Slovenia’s Primoz Roglic won a record-tying fourth Vuelta a Espana, capping a 12-month stretch that included leaving his team of eight years and withdrawing during the Tour de France.
“It’s just a lot of sacrificing,” he said. “It’s not only me -- my family, everyone around. We all sacrifice. We all live for it.”
Roglic, 34, won Friday’s 19th Vuelta stage with a summit finish, erasing Ben O’Connor’s five-second edge in the overall standings and taking a lead of 1:54 of his own over the Australian.
Roglic expanded that to 2:02 on Saturday’s penultimate stage with another summit finish.
VUELTA A ESPANA: Final Standings
That was a very comfortable lead going into Sunday’s finale, a 15-mile time trial into Madrid. Roglic was second-fastest on the day behind Swiss Stefan Kueng and finished 2:36 ahead of O’Connor in the final overall standings.
Roglic tied the record of four Vuelta titles held by Spain’s Roberto Heras (2000, ’03-05).
The Vuelta is one of cycling’s three, three-week Grand Tours along with the Giro d’Italia (held in May) and the Tour de France (July).
Fellow Slovenian Tadej Pogacar won this year’s Giro and Tour and skipped the Vuelta. Rarely does a rider compete in all three Grand Tours in one season.
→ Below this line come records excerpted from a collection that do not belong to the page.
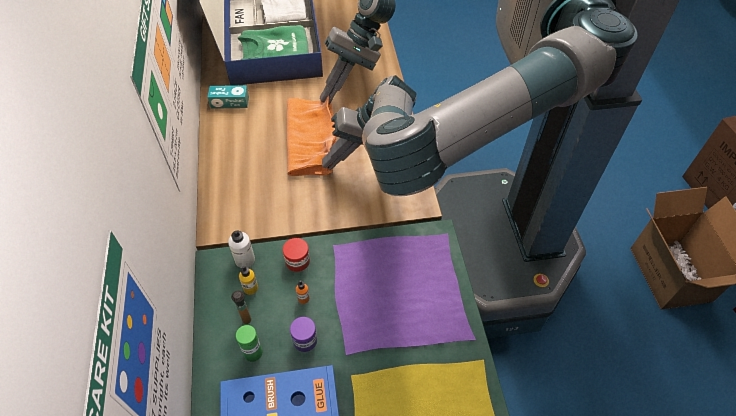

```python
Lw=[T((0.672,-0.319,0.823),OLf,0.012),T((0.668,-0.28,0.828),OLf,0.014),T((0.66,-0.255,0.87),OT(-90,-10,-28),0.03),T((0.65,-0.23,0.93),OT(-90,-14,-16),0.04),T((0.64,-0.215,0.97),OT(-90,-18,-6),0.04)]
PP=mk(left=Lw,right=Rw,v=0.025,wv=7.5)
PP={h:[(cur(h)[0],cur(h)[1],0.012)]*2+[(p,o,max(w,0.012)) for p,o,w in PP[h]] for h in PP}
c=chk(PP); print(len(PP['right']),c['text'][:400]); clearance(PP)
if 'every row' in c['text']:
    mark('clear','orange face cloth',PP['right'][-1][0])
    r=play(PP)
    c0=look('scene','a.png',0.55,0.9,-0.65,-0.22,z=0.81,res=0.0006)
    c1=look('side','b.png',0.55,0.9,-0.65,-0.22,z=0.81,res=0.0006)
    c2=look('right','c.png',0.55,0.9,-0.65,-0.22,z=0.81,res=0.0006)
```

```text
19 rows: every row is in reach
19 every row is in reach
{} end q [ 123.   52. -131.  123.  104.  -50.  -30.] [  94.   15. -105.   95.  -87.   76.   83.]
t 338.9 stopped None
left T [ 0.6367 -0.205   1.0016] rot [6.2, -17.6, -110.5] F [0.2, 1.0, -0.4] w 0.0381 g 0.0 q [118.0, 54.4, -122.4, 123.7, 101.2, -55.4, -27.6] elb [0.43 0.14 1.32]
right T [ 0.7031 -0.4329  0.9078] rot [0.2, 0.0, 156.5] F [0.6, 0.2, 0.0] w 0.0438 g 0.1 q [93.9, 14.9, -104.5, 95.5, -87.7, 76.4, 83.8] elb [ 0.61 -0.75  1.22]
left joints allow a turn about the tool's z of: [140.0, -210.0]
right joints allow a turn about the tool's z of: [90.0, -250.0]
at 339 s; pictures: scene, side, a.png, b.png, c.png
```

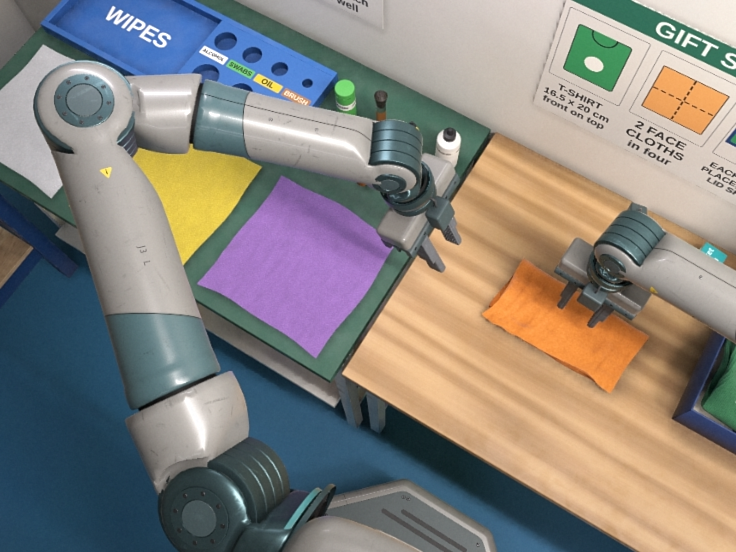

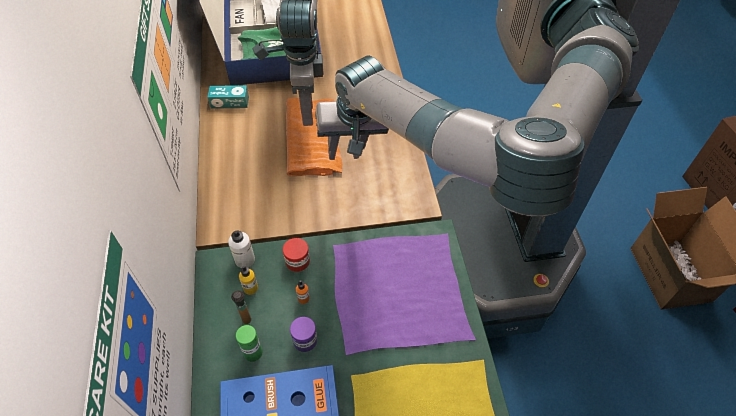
Slovenia, with the population size of New Mexico, became the first nation to sweep all three men’s Grand Tours in one year since Great Britain in 2018: Chris Froome (Giro), Geraint Thomas (Tour), Simon Yates (Vuelta).
In 2023, Roglic won the Giro. His team at the time — Jumbo-Visma — became the first team to win all three Grand Tours in one year, according to cycling media.
But Roglic had ceded the team leader role to Dane Jonas Vingegaard, the 2022 and 2023 Tour de France winner.
After the season, he moved to Red Bull-Bora-Hansgrohe, which had recorded one Grand Tour podium finish since its inception in 2010 (Jai Hindley’s 2022 Giro win).
At July’s Tour de France, Roglic crashed in stages 11 and 12 and withdrew before 13, his third consecutive Tour DNF. He shifted focus to the Vuelta, which he won in 2019, 2020 and 2021.
He became one of, if not the overall favorite with Tour podium finishers Pogacar, Vingegaard and Remco Evenepoel skipping the season’s final Grand Tour.
American Sepp Kuss, last year’s Vuelta winner, finished six and a half minutes behind O’Connor on the sixth stage and continued to bleed time.
Over the last two weeks, Roglic reeled in O’Connor. He all but wrapped up the title Saturday amid what Bora-Hansgrohe director Patxi Vila called “a wave of illness” that struck teammates overnight.
If Roglic has designs on completing his Grand Tour trophy cabinet at the Tour de France, that will be a tougher task.
He is older than all but one previous Tour winner (Firmin Lambot, who won the 1922 Tour at age 36). Meanwhile, Pogacar is 25, Vingegaard is 27 and Evenepoel is 24.